Isabella Gibbons’ eyes stare out from the Memorial to Enslaved Laborers at the University of Virginia in Charlottesville. The city’s name has in recent years become synonymous with the neo-Nazi rally that descended upon it in 2017. Gibbons was one of 4,000 African Americans bought by or rented to the institution, which was designed and founded by Thomas Jefferson, between the years 1817 and 1865.
These were the people who constructed the buildings, who ran the households of staff members, who catered to the whims of students. During their lifetime, they toiled to keep things running smoothly but they themselves were kept out of sight. As Holland Cutter writes in the New York Times, “They stayed below the elevated sightlines of the Academical Village, in basement-level quarters and cramped work yards screened by eight-foot-high brick walls. It was there that the laundry workers, gardeners and cooks listed on the wall of the Memorial to Enslaved Laborers spent most of their lives.”
The newly opened memorial, designed by Höweler + Yoon, in collaboration with historian and designer Dr. Mabel O. Wilson (Studio&), Gregg Bleam Landscape Architect, community facilitator Dr. Frank Dukes and artist Eto Otitigbe, brings them back into the light.
It takes the shape of two concentric circles, sculpted from Virginia Mist granite, positioned next to a pedestrian pathway between the university grounds and the greater community – a natural invitation to students and members of the public alike to enter.
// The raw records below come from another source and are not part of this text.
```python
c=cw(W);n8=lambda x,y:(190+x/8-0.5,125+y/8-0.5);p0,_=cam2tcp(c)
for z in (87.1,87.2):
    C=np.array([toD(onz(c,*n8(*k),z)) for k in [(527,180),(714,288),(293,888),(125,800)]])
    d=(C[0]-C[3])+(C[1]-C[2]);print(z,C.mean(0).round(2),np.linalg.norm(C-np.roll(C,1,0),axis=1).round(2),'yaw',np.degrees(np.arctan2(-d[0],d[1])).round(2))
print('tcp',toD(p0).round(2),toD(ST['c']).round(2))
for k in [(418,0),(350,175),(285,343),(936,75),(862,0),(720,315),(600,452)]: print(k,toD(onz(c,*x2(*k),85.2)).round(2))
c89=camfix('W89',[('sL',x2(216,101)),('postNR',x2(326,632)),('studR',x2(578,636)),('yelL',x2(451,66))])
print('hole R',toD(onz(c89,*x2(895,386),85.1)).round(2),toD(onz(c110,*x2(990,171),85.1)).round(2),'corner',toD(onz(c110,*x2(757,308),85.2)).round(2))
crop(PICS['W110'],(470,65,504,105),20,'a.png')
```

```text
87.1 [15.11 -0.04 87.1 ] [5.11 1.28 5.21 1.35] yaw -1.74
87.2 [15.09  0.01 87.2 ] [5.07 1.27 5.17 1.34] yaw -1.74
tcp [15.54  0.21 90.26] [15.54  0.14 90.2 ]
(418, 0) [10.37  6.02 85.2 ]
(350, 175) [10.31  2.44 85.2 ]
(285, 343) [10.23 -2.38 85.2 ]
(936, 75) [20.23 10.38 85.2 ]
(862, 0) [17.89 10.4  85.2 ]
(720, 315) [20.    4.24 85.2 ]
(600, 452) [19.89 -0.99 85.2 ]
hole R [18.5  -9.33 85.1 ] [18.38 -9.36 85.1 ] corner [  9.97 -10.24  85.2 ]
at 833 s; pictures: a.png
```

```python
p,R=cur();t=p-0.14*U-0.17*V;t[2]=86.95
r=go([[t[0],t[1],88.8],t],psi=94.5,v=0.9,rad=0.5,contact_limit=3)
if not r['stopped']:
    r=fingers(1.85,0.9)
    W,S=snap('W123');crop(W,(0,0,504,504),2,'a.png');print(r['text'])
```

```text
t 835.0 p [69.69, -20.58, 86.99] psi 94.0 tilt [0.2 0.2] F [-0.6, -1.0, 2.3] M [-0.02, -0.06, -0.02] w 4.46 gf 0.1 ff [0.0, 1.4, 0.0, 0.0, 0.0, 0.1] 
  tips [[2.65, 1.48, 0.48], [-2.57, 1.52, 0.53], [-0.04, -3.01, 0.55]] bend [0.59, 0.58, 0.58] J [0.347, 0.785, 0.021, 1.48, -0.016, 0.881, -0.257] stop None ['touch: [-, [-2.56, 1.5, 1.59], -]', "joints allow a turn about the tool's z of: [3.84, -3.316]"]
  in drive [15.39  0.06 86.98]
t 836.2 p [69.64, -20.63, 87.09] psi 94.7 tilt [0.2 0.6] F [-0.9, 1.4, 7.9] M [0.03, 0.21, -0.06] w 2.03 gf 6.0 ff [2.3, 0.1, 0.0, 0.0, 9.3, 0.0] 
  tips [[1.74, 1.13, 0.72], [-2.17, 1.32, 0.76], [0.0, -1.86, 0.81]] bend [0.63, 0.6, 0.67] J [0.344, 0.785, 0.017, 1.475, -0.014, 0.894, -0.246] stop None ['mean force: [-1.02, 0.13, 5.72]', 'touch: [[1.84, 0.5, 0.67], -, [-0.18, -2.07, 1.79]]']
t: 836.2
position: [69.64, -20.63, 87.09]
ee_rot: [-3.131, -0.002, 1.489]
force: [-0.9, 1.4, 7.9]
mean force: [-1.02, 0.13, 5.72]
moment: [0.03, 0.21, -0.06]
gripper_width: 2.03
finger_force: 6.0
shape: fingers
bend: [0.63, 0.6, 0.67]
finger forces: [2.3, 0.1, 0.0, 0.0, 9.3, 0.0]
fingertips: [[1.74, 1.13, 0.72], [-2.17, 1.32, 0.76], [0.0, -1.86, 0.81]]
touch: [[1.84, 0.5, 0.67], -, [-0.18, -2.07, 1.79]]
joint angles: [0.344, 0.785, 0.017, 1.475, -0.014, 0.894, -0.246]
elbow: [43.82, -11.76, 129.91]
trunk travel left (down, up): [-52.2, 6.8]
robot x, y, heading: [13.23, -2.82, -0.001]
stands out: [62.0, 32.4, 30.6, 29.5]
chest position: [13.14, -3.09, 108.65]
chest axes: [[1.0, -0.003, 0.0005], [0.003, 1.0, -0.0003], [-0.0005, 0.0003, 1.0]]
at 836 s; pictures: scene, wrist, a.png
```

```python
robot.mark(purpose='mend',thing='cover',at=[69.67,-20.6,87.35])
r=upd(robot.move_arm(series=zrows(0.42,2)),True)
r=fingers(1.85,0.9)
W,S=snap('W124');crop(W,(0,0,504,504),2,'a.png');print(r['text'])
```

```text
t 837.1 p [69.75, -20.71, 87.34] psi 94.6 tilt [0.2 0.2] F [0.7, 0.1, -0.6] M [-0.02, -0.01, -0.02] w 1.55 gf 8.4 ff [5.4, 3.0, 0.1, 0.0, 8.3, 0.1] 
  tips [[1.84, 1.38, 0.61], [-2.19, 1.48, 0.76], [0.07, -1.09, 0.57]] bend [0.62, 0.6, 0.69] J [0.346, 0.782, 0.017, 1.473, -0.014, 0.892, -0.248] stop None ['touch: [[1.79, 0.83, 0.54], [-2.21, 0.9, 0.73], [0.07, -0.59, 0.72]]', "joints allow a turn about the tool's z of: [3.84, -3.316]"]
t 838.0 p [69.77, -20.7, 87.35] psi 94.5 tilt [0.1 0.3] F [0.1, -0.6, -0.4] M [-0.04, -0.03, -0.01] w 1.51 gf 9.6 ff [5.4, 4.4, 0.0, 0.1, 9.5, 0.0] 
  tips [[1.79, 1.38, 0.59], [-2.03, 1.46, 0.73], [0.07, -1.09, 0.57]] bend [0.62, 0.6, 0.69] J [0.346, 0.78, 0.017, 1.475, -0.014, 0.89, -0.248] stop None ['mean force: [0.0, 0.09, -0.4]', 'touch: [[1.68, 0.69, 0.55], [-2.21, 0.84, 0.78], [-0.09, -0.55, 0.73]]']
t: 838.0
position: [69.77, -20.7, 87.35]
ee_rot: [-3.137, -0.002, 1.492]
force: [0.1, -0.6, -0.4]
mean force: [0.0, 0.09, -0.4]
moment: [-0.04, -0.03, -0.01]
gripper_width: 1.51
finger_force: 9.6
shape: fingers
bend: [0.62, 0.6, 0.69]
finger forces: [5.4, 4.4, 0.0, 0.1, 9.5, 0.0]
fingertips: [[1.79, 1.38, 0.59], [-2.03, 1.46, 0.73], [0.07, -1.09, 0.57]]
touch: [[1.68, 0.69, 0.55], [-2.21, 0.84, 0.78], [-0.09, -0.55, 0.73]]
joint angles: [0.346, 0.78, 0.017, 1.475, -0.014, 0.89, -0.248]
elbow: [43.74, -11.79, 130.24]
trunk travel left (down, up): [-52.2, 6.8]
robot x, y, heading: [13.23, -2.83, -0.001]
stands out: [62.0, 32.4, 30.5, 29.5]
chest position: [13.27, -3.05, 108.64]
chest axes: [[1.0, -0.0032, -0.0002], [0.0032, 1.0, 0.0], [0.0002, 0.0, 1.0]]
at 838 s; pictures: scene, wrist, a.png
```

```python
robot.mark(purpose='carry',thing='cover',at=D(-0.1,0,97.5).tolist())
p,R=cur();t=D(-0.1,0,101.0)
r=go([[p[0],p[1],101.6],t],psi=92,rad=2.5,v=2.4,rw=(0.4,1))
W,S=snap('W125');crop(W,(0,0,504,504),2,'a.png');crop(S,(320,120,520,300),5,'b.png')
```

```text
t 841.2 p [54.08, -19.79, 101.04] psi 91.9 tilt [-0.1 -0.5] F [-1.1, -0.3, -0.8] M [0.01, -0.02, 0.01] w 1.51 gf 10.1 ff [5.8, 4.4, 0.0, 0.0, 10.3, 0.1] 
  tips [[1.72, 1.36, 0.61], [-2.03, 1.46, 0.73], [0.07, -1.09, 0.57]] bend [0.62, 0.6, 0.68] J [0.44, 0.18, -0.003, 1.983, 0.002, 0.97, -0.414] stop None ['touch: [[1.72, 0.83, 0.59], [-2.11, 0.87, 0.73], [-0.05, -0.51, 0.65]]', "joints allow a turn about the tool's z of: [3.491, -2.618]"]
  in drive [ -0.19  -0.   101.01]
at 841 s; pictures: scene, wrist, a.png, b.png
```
The placement also puts the monument along the route of the march on Liberation and Freedom Day (March 3rd), which commemorates the emancipation of the local enslaved community at the close of the Civil War.
The memorial measures 80 feet in diameter – taking up the same footprint as the university’s famed Rotunda, which was built by enslaved workers. Its form recalls the “Ring Shout” – an African American spiritual dance performed in a circle – and at its centre it embraces a circular lawn that will bloom with crocuses every February. The 75 granite blocks that comprise it are carved in the techniques adopted by enslaved workers.
The inner, concave wall of the outer circle, is engraved with 578 names, 311 kinship/occupation identifiers and hundreds of horizontal slashes, or “memory marks.” The names and the kinship/occupation identifiers, however incomplete, reflect the scant records that exist; the “memory marks” reflect the absence of any record for the vast majority of enslaved labourers.
On the top of the inner circle, which lies low to the ground and features a water table, an inscribed timeline of slavery spans from 1619, the first written account of enslaved Africans in Virginia, to 1889, the year that Gibbons died. It is complemented with a quote attributed to Gibbons, who would go on to become a teacher after the Emancipation Proclamation: “Can we forget the crack of the whip, the cowhide, the whipping post, the auction block, the handcuffs, the spaniels, the iron collar, the negro-trader tearing the young child from its mother’s breast as a whelp from the lioness? Have we forgotten those horrible cruelties, hundreds of our race killed? No, we have not, nor ever will.”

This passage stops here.